The third organization involved is the Vilnius Tolerance Center headed by Emanuel Zingeris, a Jewish member of the Seimas, who no longer is a member of the local Jewish community and is one of the key operatives in the efforts of the Lithuanian government to promote the Prague Declaration of June 3, 2008, the main manifesto of the false equivalency movement.

As far as Lithuanian universities are concerned, not a single one has a Holocaust research center, nor are there any courses on Holocaust history. In fact, just this past summer, Vilnius University purged its most prominent Jewish professor, world-renowned Yiddish expert Prof. Dovid Katz, who has been teaching there the past eleven years, and whose primary sin was his courageous defense of several elderly Holocaust survivors who fought with the Soviet anti-Nazi partisans and who were accused in the local nationalist press of committing "war crimes" against innocent Lithuanian civilians.

These trumped-up charges against Jewish heroes, whose only hope of survival was to join the partisans, is part of the false symmetry being promoted by the Lithuanian authorities in order to relativize the Holocaust crimes of Lithuanians, as if they were the mirror image of similar or equivalent crimes by Jews against Lithuanians, and thereby deflect the fully-justified criticism of Lithuanian behavior during the Shoa.
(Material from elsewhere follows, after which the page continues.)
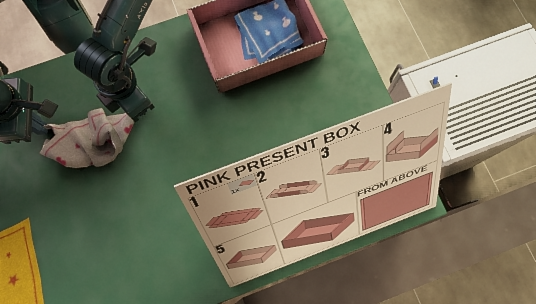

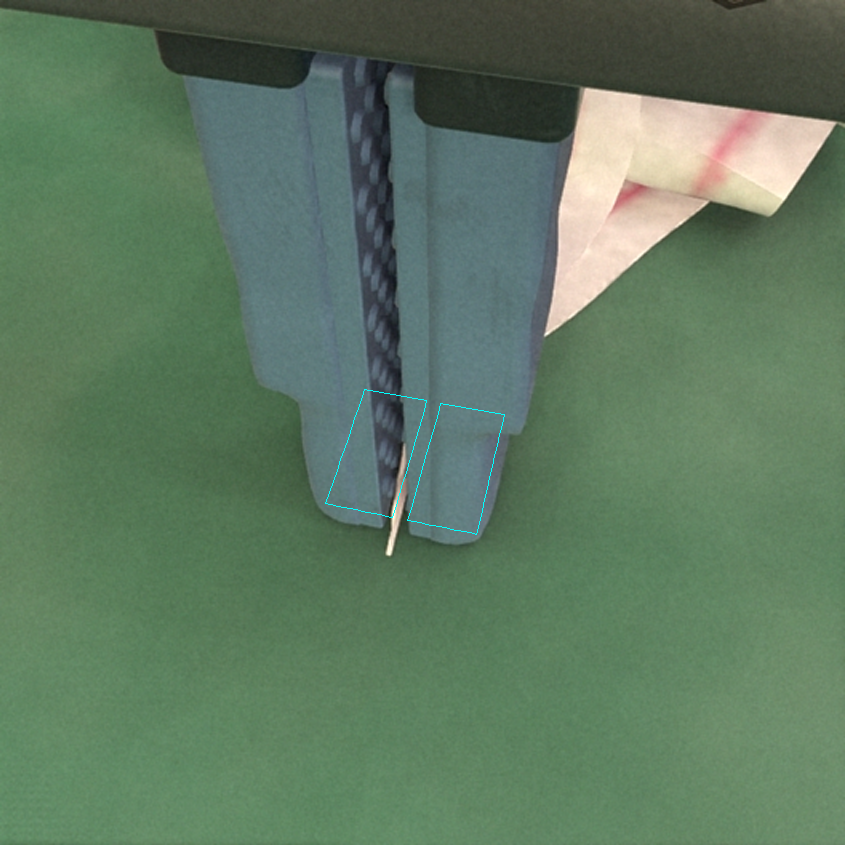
Of course, if the campaign to equalize Communist and Nazi crimes were to succeed, that would turn the Lithuanians from a "nation of killers" into a "nation of victims," which would do wonders to erase their guilt for Shoa crimes.

Rosenson is also wrong when it comes to the important issue of the prosecution of Nazi war criminals. He correctly points out that there was very strong resistance to doing so in Lithuania, but offers the explanation that there was similar opposition to such trials in other countries, pointing to France which did not try Lyon Gestapo chief Klaus Barbie until the eighties. What he neglects to mention is that the only reason there were any trials whatsoever of Lithuanian Nazi war criminals in independent Lithuania was external pressure from the US, Israel, and the Wiesenthal Center and that the local authorities did everything possible to prevent any of the criminals from actually being punished, turning the entire judicial process in these cases to a total farce. Instead of serving as an important history lesson, like the trial of Jasenovac concentration camp commander Dinko Sakic in Croatia, the Lithuanian attitude toward their Nazi collaborators was one of understanding and sympathy for the last people on earth to deserve such treatment.
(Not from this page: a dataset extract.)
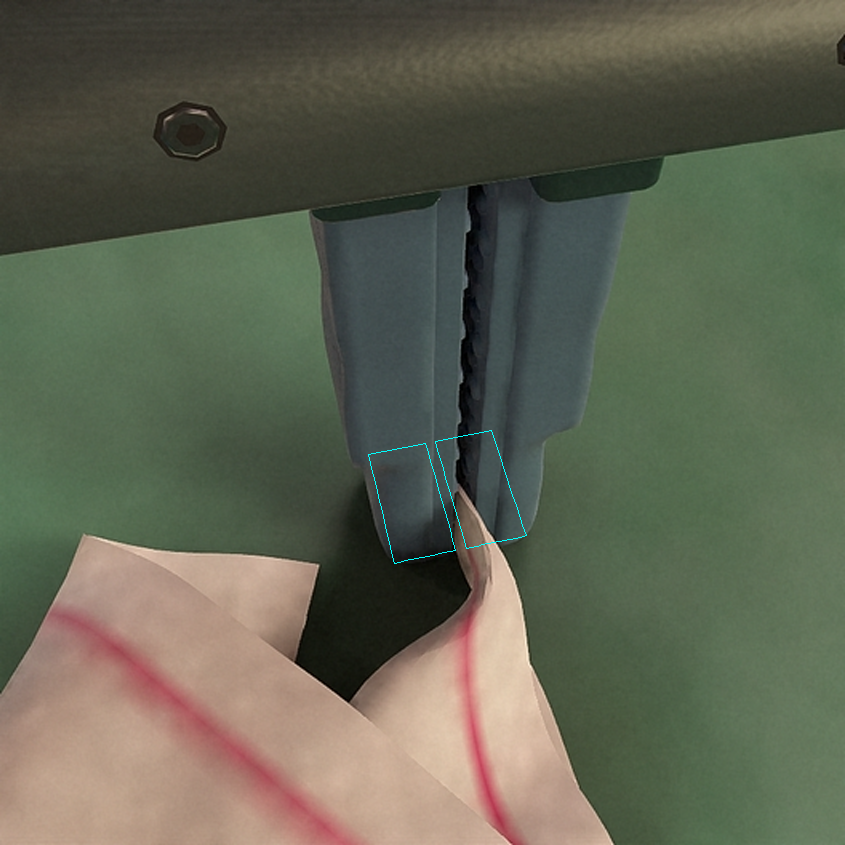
In view of all of the above, and given Rosenson's efforts to describe Lithuania in a positive light, one can only wonder why a respected religious Zionist educator would defend the truly-indefensible behavior of a country which had the highest percentage of Jewish victims in the Holocaust and is trying its hardest to erase or at least minimize the memory of those crimes? The only possible answer is that in recent years the Lithuanian government has allocated enormous sums to try and improve its image in Jewish communities the world over. Can it be that the year-long program on Lithuanian Jewish history which culminates with a trip to Lithuania which is organized by Rabbi Rosenson personally and sponsored by Efrata Teachers College has been the recepient of Lithuanian government largesse? I hope that the existence of this program and nothing more explains why Efrata hosted the previous Lithuanian ambassador to Israel (currently the Deputy Foreign Minister) despite the terrible acccusations made at that time by the Lithuanain government against Jewish anti-Nazi partisans.

I do not know the answer to this question and I would like Rabbi Rosenson to explain. I can only hope that Rosenson's interview was the result of ignorance rather than funding , but something is very seriously wrong when a respected Zionist religious educational leader publically provides patently false information to defend those who are, in my opinion, in the process of inflicting serious damage on the interests of the Jewish people and the memory of the Holocaust.